Rare Exceptions That Break the Simple Rules

The Bombay phenotype (hh)

First described in Bombay (Mumbai) in 1952, the Bombay phenotype results from homozygous loss-of-function mutations in the FUT1 gene, which builds the H antigen that A and B sugars attach to. Without H, neither A nor B can be displayed — these individuals appear to be type O on standard testing but actually carry anti-H antibodies and will reject even type-O donor blood. Bombay individuals can only receive blood from other Bombay donors. Scharberg, Olsen and Bugert reviewed the H system comprehensively in Immunohematology in 2016 (PMID 27834485). The phenotype is extremely rare (roughly 1 in 10,000 in parts of India, far rarer elsewhere) but matters intensely for transfusion safety.

Cis-AB and weak D variants

Cis-AB is an exceptionally rare variant in which a single ABO allele encodes both A and B activity, so an AB-phenotype parent can pass both antigens to a child as a single inherited unit — producing apparent AB×O = AB children that classical rules forbid. Weak D variants (previously called Du) and partial D phenotypes are partial or quantitatively reduced RhD expressions caused by point mutations in RHD; they can be misclassified as Rh-negative by older typing methods and matter for safe transfusion and pregnancy management.
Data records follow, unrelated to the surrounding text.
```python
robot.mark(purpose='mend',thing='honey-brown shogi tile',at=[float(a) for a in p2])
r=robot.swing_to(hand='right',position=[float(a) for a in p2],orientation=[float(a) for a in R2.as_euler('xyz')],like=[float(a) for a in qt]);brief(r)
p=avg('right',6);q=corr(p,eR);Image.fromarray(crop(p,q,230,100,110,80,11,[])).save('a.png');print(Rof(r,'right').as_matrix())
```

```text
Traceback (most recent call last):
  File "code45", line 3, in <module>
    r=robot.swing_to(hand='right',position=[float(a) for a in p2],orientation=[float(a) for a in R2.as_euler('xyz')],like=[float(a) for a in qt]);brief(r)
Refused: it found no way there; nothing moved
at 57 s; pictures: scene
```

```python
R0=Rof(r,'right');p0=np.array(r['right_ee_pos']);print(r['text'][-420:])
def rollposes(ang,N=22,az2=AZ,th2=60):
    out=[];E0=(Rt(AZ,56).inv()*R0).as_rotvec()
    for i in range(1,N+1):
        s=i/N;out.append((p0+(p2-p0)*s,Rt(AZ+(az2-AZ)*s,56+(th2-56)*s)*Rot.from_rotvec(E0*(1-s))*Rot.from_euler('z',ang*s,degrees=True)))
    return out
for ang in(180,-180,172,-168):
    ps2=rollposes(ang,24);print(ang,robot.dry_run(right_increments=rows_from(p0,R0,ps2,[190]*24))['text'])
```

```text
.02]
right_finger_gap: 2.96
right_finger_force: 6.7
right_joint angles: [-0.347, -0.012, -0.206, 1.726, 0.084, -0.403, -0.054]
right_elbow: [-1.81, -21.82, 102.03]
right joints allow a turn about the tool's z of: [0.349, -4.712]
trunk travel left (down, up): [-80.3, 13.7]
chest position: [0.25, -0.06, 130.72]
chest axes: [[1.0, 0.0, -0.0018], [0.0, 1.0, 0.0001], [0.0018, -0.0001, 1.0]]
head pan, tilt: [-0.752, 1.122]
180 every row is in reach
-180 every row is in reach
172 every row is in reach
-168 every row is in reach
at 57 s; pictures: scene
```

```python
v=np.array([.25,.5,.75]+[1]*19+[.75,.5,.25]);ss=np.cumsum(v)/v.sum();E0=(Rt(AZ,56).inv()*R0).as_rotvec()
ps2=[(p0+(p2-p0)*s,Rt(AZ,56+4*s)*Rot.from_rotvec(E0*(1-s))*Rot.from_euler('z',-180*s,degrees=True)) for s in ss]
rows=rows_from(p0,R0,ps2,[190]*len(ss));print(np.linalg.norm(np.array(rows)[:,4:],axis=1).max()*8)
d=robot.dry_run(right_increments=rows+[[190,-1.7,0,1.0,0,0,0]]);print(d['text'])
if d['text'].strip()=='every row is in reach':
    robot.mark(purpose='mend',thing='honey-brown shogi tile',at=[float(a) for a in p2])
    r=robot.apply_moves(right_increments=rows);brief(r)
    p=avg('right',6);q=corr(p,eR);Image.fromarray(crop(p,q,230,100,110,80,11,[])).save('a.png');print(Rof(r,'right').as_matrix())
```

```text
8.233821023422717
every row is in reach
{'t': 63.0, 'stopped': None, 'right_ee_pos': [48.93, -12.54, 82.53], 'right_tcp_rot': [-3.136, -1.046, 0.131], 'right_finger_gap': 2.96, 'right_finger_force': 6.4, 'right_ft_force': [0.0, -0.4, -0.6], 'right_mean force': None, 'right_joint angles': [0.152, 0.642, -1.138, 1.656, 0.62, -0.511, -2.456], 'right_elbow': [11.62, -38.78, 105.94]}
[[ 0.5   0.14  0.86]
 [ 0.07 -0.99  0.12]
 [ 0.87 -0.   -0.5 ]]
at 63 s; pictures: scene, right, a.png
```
Storry and Olsson reviewed the modern ABO landscape in Immunohematology in 2009 (PMID 19927620), and Daniels reviewed the molecular genetics of all blood group polymorphisms in Human Genetics the same year (PMID 19727826).
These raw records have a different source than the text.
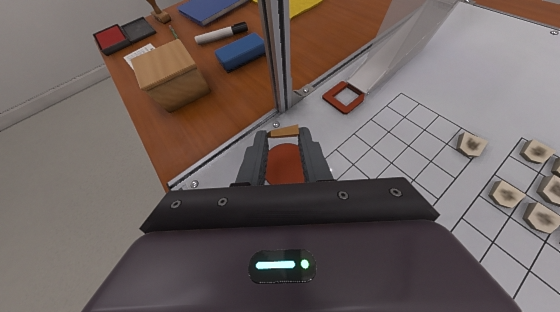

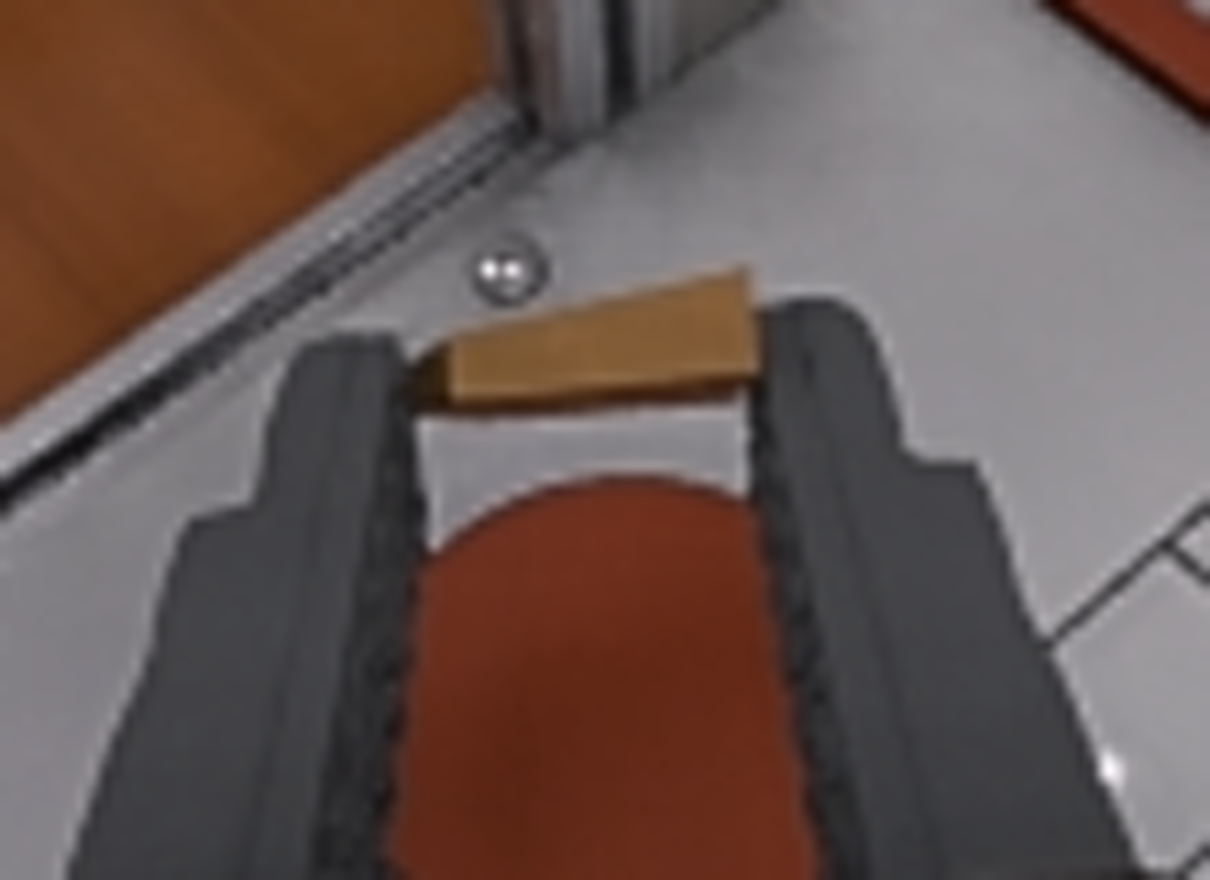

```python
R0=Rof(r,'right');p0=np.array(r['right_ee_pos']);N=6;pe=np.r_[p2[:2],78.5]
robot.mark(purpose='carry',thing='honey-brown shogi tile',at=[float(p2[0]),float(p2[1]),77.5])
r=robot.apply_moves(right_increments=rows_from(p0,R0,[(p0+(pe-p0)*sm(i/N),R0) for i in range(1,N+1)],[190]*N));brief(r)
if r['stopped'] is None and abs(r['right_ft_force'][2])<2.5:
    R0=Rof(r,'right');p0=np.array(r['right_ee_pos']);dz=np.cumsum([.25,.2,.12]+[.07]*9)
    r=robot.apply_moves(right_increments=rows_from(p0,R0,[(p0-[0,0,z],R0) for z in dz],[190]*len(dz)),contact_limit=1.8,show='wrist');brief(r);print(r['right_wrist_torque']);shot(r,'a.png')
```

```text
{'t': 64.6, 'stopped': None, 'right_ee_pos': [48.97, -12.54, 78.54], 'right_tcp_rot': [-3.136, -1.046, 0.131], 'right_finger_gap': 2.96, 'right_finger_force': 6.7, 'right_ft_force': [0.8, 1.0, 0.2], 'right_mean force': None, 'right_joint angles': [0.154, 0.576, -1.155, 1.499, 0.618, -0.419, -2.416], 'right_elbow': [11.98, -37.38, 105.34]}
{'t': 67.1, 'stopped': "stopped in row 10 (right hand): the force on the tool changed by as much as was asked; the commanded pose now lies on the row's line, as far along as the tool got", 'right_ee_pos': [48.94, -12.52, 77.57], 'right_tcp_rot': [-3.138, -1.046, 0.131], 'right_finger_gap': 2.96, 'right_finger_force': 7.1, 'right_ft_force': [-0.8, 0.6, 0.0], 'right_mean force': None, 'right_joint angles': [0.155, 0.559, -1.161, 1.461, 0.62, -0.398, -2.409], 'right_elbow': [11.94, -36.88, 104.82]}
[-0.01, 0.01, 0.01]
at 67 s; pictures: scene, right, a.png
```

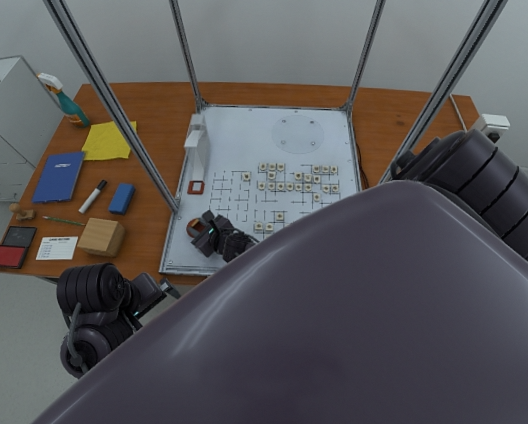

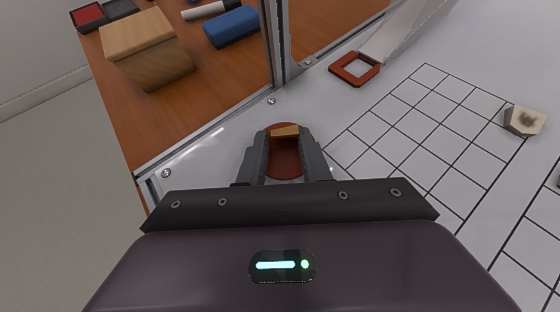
ABO Inheritance and Paternity Testing

Before DNA testing existed, ABO and Rh typing were used in paternity disputes. They have one fundamental limitation that is widely misunderstood: ABO/Rh can only EXCLUDE paternity in clear-cut cases — it can never CONFIRM it. For example, if a type-O mother and a type-A child have a putative father who is type AB, that man is excluded because an AB father can pass only A or B, never the i allele required for the mother's contribution. But if he is not excluded, it simply means he could be the father, along with millions of other men with compatible genotypes.
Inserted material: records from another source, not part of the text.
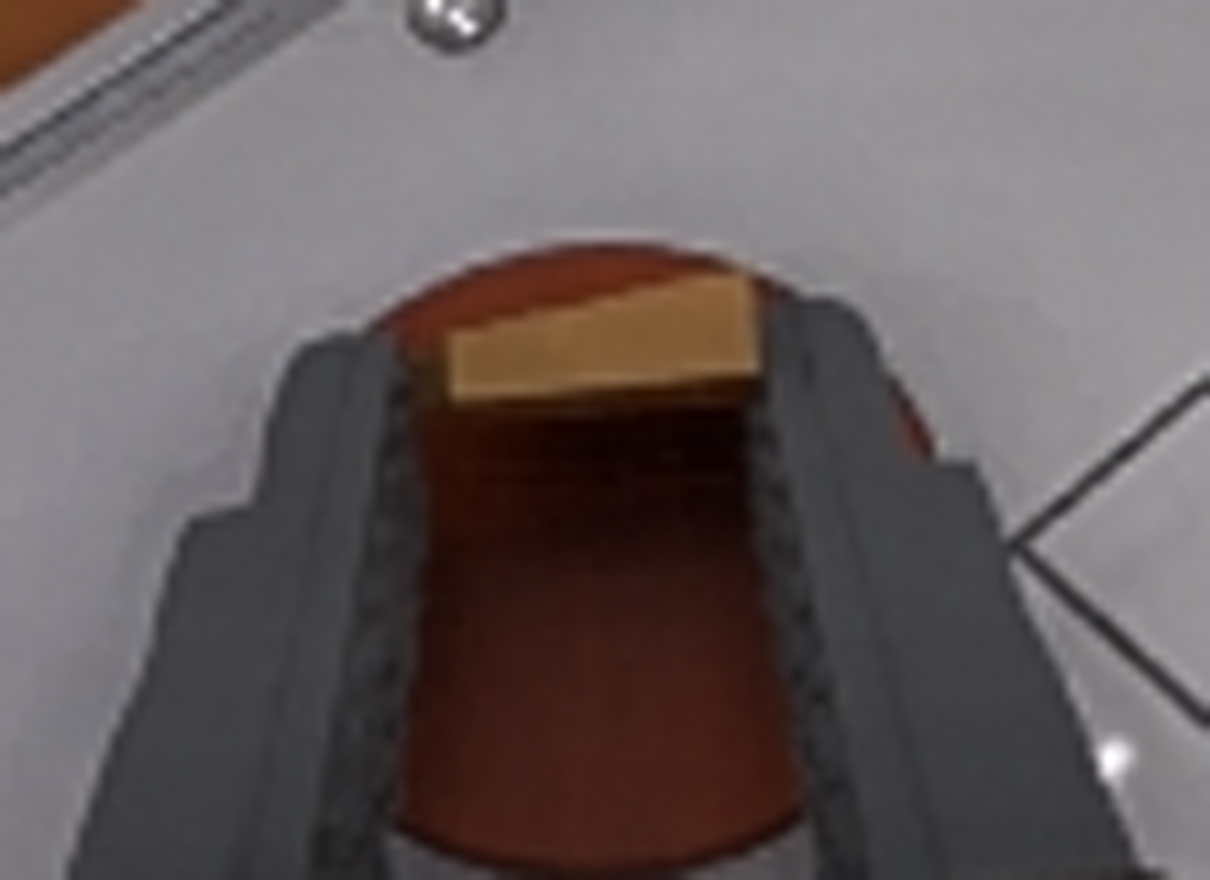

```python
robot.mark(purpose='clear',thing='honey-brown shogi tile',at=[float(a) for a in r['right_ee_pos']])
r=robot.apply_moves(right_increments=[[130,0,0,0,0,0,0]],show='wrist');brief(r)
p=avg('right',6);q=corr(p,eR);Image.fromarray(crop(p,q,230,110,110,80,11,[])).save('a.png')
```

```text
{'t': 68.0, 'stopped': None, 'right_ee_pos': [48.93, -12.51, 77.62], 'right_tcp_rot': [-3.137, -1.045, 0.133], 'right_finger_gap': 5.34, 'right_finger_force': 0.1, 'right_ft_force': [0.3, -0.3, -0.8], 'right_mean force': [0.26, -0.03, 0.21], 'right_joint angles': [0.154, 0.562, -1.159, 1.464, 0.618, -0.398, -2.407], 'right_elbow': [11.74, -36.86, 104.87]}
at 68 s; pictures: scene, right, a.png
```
Why DNA testing replaced blood-group paternity tests

Modern paternity testing uses short tandem repeat (STR) DNA markers — typically 16 to 24 highly variable loci. Each locus has many possible alleles, and a correctly matched panel gives a probability of paternity above 99.99% (or definitive exclusion). Compared with ABO/Rh, which divides the population into only 8 broad groups (4 ABO × 2 Rh), STR testing effectively gives every individual a near-unique genetic fingerprint. Since the 1990s, courts in essentially every jurisdiction have accepted STR DNA testing as the gold standard and treat ABO/Rh as informational only.

Bottom line

For more than 99% of families, ABO and Rh blood types follow the simple Mendelian rules captured by the Punnett square: each parent passes one of their two alleles at random, codominance governs ABO, and dominance governs Rh. Use this calculator to estimate the probability of each blood type your children may have — and to understand why blood type alone is a screening tool, never a diagnostic one. For anything that matters clinically or legally, modern DNA-based testing is the correct standard.